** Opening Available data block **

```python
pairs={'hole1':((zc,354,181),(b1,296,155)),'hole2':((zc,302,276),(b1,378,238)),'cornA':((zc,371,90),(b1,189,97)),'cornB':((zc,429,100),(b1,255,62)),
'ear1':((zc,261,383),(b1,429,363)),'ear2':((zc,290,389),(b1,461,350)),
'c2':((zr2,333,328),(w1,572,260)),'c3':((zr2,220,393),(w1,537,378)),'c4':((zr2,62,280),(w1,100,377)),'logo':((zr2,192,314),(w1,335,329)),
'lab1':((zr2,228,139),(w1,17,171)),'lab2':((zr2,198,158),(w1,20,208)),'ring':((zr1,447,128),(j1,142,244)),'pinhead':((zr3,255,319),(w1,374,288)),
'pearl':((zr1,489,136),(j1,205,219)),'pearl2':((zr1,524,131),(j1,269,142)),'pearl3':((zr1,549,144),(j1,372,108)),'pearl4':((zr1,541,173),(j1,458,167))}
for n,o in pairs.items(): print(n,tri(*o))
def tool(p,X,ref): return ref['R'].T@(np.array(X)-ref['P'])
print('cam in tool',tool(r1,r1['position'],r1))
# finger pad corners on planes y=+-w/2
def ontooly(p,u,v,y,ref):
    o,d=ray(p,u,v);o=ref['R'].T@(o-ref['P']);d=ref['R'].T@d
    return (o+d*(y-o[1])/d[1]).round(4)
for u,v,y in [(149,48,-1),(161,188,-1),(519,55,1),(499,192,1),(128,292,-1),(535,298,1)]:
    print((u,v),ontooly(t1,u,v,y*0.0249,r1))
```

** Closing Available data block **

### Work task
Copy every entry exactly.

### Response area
```python
pairs={'hole1':((zc,354,181),(b1,296,155)),'hole2':((zc,302,276),(b1,378,238)),'cornA':((zc,371,90),(b1,189,97)),'cornB':((zc,429,100),(b1,255,62)),
'ear1':((zc,261,383),(b1,429,363)),'ear2':((zc,290,389),(b1,461,350)),
'c2':((zr2,333,328),(w1,572,260)),'c3':((zr2,220,393),(w1,537,378)),'c4':((zr2,62,280),(w1,100,377)),'logo':((zr2,192,314),(w1,335,329)),
'lab1':((zr2,228,139),(w1,17,171)),'lab2':((zr2,198,158),(w1,20,208)),'ring':((zr1,447,128),(j1,142,244)),'pinhead':((zr3,255,319),(w1,374,288)),
'pearl':((zr1,489,136),(j1,205,219)),'pearl2':((zr1,524,131),(j1,269,142)),'pearl3':((zr1,549,144),(j1,372,108)),'pearl4':((zr1,541,173),(j1,458,167))}
for n,o in pairs.items(): print(n,tri(*o))
def tool(p,X,ref): return ref['R'].T@(np.array(X)-ref['P'])
print('cam in tool',tool(r1,r1['position'],r1))
# finger pad corners on planes y=+-w/2
def ontooly(p,u,v,y,ref):
    o,d=ray(p,u,v);o=ref['R'].T@(o-ref['P']);d=ref['R'].T@d
    return (o+d*(y-o[1])/d[1]).round(4)
for u,v,y in [(149,48,-1),(161,188,-1),(519,55,1),(499,192,1),(128,292,-1),(535,298,1)]:
    print((u,v),ontooly(t1,u,v,y*0.0249,r1))
```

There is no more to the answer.